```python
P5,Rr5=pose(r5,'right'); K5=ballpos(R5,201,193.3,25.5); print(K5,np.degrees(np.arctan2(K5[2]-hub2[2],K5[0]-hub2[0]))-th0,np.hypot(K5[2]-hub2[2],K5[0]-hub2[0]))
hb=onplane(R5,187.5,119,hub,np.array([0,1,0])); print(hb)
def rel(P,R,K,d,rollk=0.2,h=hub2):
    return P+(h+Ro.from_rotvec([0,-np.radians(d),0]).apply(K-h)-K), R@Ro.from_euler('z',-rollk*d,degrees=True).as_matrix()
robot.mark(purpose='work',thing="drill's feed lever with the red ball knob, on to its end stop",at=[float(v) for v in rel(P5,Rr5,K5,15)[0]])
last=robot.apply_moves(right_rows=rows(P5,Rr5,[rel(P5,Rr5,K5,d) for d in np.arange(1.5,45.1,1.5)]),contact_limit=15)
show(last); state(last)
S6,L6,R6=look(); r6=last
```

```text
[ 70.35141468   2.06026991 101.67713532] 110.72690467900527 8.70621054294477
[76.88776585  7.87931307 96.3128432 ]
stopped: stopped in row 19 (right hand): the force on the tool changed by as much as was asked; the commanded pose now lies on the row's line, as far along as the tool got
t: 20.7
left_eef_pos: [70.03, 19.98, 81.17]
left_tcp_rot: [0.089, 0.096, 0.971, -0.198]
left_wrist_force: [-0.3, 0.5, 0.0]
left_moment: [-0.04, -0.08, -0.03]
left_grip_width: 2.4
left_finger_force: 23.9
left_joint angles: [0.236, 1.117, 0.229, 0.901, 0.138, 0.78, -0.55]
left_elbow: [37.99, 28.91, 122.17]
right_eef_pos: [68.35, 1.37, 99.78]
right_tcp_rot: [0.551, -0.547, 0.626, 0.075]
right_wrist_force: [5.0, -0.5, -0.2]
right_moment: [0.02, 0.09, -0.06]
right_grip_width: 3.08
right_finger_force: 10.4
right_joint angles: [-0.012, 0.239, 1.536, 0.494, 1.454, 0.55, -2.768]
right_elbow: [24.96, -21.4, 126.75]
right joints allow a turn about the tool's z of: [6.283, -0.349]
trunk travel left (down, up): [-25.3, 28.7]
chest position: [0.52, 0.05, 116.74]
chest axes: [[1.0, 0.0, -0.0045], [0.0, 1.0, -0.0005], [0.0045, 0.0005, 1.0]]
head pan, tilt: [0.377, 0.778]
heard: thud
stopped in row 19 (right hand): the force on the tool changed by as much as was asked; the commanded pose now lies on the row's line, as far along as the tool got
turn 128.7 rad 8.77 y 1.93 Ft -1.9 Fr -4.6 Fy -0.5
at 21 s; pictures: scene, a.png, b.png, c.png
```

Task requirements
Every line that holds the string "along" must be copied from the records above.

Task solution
stopped: stopped in row 19 (right hand): the force on the tool changed by as much as was asked; the commanded pose now lies on the row's line, as far along as the tool got
stopped in row 19 (right hand): the force on the tool changed by as much as was asked; the commanded pose now lies on the row's line, as far along as the tool got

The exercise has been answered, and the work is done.